From the Department of Obstetrics (L.A.D., N.S., L.F., W.H., S.V.), Charité - Universitätsmedizin, Berlin, Germany.
Department of Laboratory Medicine, Clinical Chemistry, and Pathobiochemistry (F.H.P.), Charité - Universitätsmedizin, Berlin, Germany.
Hypertension. 2021 Feb;77(2):461-471. doi: 10.1161/HYPERTENSIONAHA.120.15146. Epub 2020 Dec 7.
This retrospective real-world study investigated the clinical use of the sFlt-1 (soluble fms-like tyrosine kinase 1)/PlGF (placental growth factor) ratio alone or in combination with other clinical tests to predict an adverse maternal (maternal death, kidney failure, hemolysis elevated liver enzymes low platelets-syndrome, pulmonary edema, disseminated intravascular coagulation, cerebral hemorrhage, or eclampsia) or fetal (delivery before 34 weeks because of preeclampsia and/or intrauterine growth restriction, respiratory distress syndrome, necrotizing enterocolitis, intraventricular hemorrhage, placental abruption or intrauterine fetal death or neonatal death within 7 days post natum) pregnancy outcome in patients with signs and symptoms of preeclampsia. We evaluated the sFlt-1/PlGF-ratio cutoff values of 38 and 85 and evaluated its integration into a multimarker model. Of 1117 subjects, 322 (28.8%) developed an adverse fetal or maternal outcome. Patients with an adverse versus no adverse outcome had a median sFlt-1/PlGF-ratio of 177 (interquartile range, 54-362) versus 14 (4-64). Risk-stratification with the sFlt-1/PlGF cutoff values into high- (>85), intermediate- (38-85), and low-risk (<38) showed a significantly shorter time to delivery in high- and intermediate- versus low-risk patients (4 versus 8 versus 29 days). When integrating all available clinical information into a multimarker model, an area under the curve of 88.7% corresponding to a sensitivity, specificity, positive and negative predictive value of 80.0%, 87.3%, 75.0%, and 90.2% was reached. The sFlt-1/PlGF-ratio alone was inferior to the full model with an area under the curve of 85.7%. As expected, blood pressure and proteinuria were significantly less accurate with an area under the curve of 69.0%. Combining biomarker measurements with all available information in a multimarker modeling approach increased detection of adverse outcomes in women with suspected disease.

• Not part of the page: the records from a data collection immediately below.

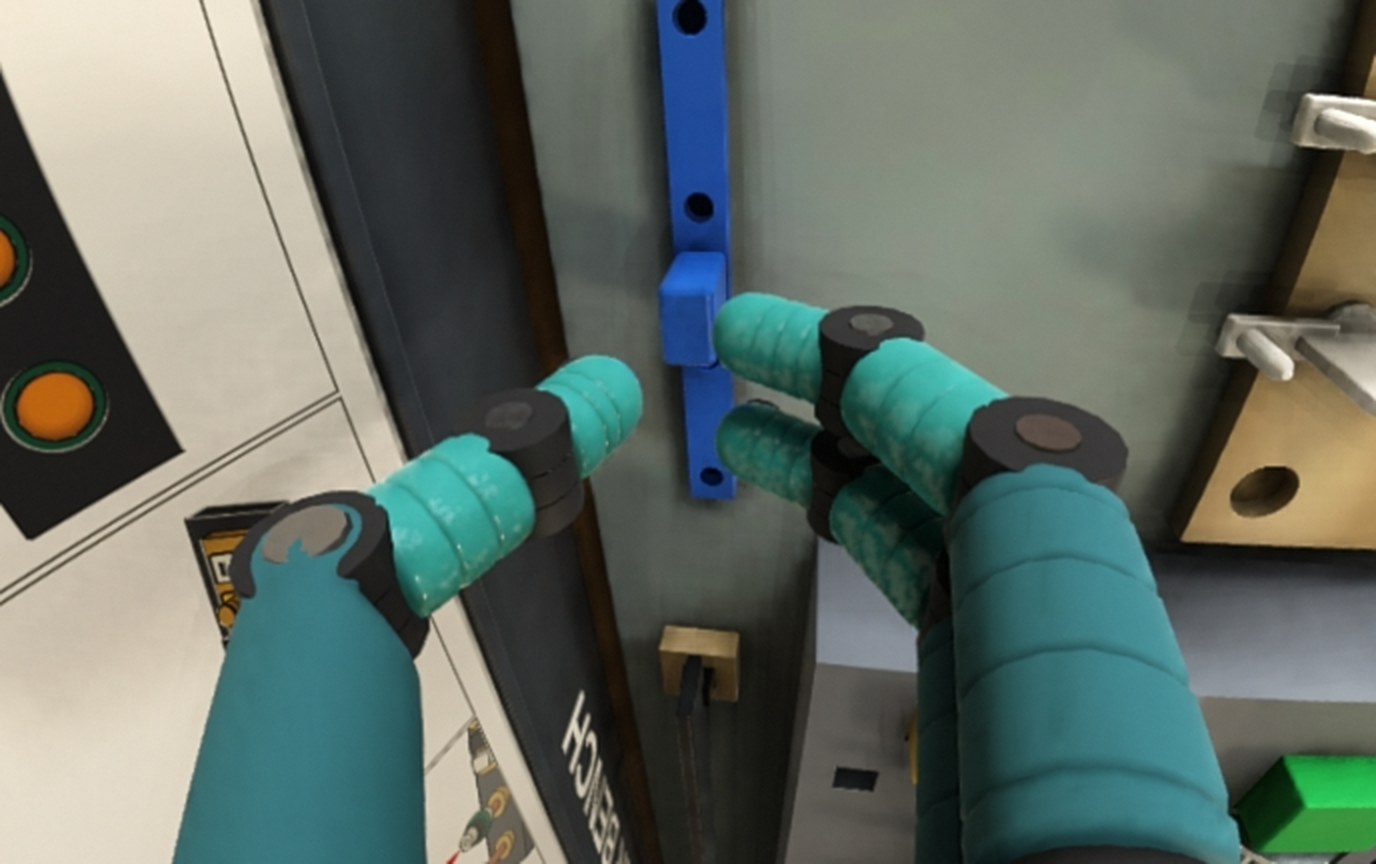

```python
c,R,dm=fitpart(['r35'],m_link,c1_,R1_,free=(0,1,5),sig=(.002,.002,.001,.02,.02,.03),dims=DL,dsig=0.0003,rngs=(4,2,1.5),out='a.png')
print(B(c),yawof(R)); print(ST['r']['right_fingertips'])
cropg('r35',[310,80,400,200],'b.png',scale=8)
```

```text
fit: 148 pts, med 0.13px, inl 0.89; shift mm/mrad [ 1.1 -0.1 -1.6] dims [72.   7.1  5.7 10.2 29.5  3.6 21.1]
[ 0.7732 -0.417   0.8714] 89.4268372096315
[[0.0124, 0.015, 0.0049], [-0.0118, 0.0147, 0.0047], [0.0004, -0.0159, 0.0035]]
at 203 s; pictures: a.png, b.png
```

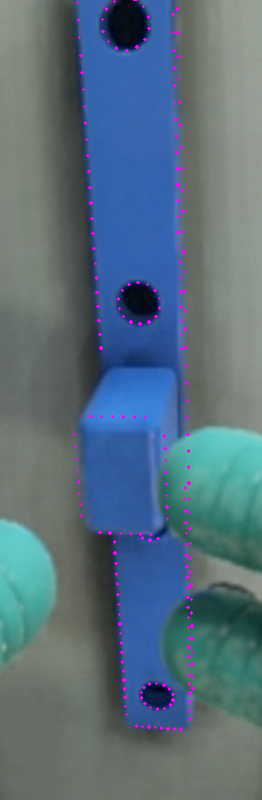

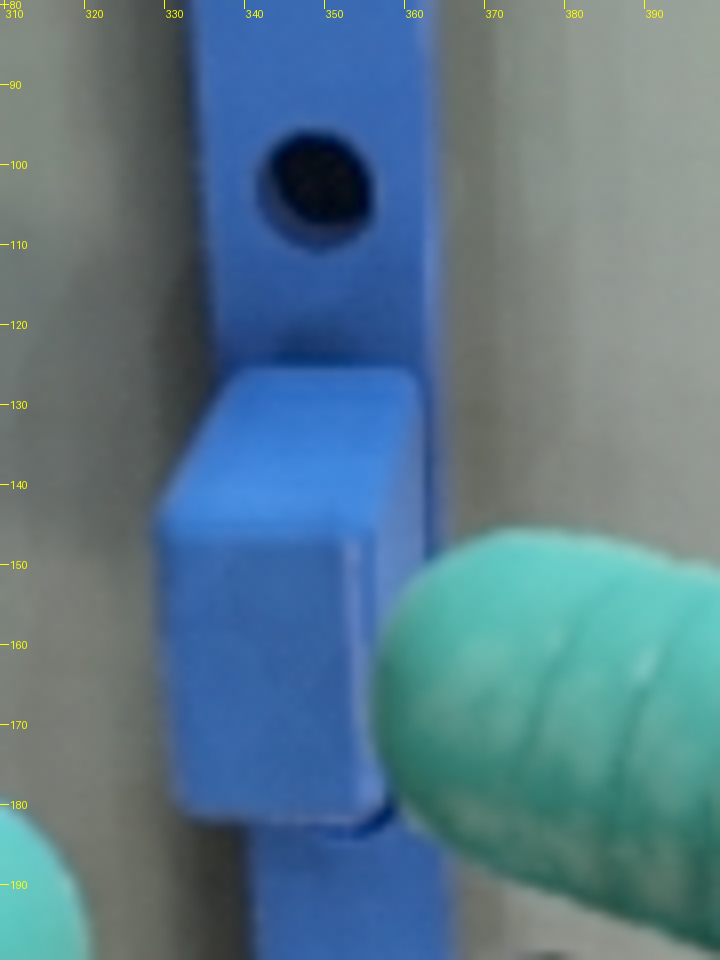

这项回顾性真实世界研究调查了 sFlt-1(可溶性 fms 样酪氨酸激酶 1)/PlGF(胎盘生长因子)比值单独或与其他临床检测联合用于预测不良母体(产妇死亡、肾衰竭、溶血升高肝酶低血小板综合征、肺水肿、弥漫性血管内凝血、脑出血或子痫)或胎儿(因子痫前期和/或宫内生长受限而在 34 周前分娩、呼吸窘迫综合征、坏死性小肠结肠炎、脑室出血、胎盘早剥或宫内胎儿死亡或新生儿出生后 7 天内死亡)妊娠结局的临床应用。我们评估了 sFlt-1/PlGF-比值截断值为 38 和 85,并评估了其纳入多标志物模型的情况。在 1117 例患者中,有 322 例(28.8%)发生不良胎儿或母体结局。与无不良结局相比,有不良结局的患者 sFlt-1/PlGF-比值中位数为 177(四分位距,54-362)比 14(4-64)。根据 sFlt-1/PlGF 截断值将风险分层为高(>85)、中(38-85)和低(<38)风险组,高风险和中风险患者的分娩时间明显短于低风险患者(4 天比 8 天比 29 天)。当将所有可用的临床信息整合到多标志物模型中时,曲线下面积为 88.7%,对应的敏感性、特异性、阳性和阴性预测值分别为 80.0%、87.3%、75.0%和 90.2%。sFlt-1/PlGF-比值单独使用时的曲线下面积为 85.7%,劣于全模型。正如预期的那样,血压和蛋白尿的曲线下面积分别为 69.0%,准确性明显较低。将生物标志物测量值与多标志物建模方法中所有可用信息相结合,增加了对疑似疾病女性不良结局的检测。